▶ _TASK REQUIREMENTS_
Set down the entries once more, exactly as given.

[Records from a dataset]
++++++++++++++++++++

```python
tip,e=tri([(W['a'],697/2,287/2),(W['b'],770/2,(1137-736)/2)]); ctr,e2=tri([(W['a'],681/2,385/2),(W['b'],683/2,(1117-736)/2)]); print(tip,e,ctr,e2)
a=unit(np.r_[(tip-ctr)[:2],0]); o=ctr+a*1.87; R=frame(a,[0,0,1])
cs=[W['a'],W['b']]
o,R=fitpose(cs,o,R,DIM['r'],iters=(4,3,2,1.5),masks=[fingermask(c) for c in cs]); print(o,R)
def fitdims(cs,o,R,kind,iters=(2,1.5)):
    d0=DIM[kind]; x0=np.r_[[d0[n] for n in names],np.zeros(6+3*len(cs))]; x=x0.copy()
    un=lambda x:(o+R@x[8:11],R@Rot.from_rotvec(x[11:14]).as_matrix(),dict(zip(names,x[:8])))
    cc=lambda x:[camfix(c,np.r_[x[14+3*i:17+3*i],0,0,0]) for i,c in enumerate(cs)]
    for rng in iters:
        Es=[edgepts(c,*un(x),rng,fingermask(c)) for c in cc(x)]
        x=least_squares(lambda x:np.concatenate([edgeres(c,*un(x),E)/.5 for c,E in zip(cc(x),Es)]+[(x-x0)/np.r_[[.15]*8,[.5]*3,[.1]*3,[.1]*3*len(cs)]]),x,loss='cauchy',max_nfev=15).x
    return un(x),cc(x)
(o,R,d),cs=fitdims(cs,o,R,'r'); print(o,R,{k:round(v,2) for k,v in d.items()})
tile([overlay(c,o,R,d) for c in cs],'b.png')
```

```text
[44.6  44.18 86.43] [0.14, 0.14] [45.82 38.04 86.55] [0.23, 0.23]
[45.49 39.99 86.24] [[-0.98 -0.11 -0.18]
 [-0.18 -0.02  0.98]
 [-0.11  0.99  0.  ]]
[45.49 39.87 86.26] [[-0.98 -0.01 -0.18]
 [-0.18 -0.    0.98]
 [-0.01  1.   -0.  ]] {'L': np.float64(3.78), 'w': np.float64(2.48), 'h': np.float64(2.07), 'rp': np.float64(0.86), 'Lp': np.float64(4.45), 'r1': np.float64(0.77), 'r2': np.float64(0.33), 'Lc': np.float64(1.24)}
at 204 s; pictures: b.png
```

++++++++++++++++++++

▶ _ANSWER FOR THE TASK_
```python
tip,e=tri([(W['a'],697/2,287/2),(W['b'],770/2,(1137-736)/2)]); ctr,e2=tri([(W['a'],681/2,385/2),(W['b'],683/2,(1117-736)/2)]); print(tip,e,ctr,e2)
a=unit(np.r_[(tip-ctr)[:2],0]); o=ctr+a*1.87; R=frame(a,[0,0,1])
cs=[W['a'],W['b']]
o,R=fitpose(cs,o,R,DIM['r'],iters=(4,3,2,1.5),masks=[fingermask(c) for c in cs]); print(o,R)
def fitdims(cs,o,R,kind,iters=(2,1.5)):
    d0=DIM[kind]; x0=np.r_[[d0[n] for n in names],np.zeros(6+3*len(cs))]; x=x0.copy()
    un=lambda x:(o+R@x[8:11],R@Rot.from_rotvec(x[11:14]).as_matrix(),dict(zip(names,x[:8])))
    cc=lambda x:[camfix(c,np.r_[x[14+3*i:17+3*i],0,0,0]) for i,c in enumerate(cs)]
    for rng in iters:
        Es=[edgepts(c,*un(x),rng,fingermask(c)) for c in cc(x)]
        x=least_squares(lambda x:np.concatenate([edgeres(c,*un(x),E)/.5 for c,E in zip(cc(x),Es)]+[(x-x0)/np.r_[[.15]*8,[.5]*3,[.1]*3,[.1]*3*len(cs)]]),x,loss='cauchy',max_nfev=15).x
    return un(x),cc(x)
(o,R,d),cs=fitdims(cs,o,R,'r'); print(o,R,{k:round(v,2) for k,v in d.items()})
tile([overlay(c,o,R,d) for c in cs],'b.png')
```

```text
[44.6  44.18 86.43] [0.14, 0.14] [45.82 38.04 86.55] [0.23, 0.23]
[45.49 39.99 86.24] [[-0.98 -0.11 -0.18]
 [-0.18 -0.02  0.98]
 [-0.11  0.99  0.  ]]
[45.49 39.87 86.26] [[-0.98 -0.01 -0.18]
 [-0.18 -0.    0.98]
 [-0.01  1.   -0.  ]] {'L': np.float64(3.78), 'w': np.float64(2.48), 'h': np.float64(2.07), 'rp': np.float64(0.86), 'Lp': np.float64(4.45), 'r1': np.float64(0.77), 'r2': np.float64(0.33), 'Lc': np.float64(1.24)}
at 204 s; pictures: b.png
```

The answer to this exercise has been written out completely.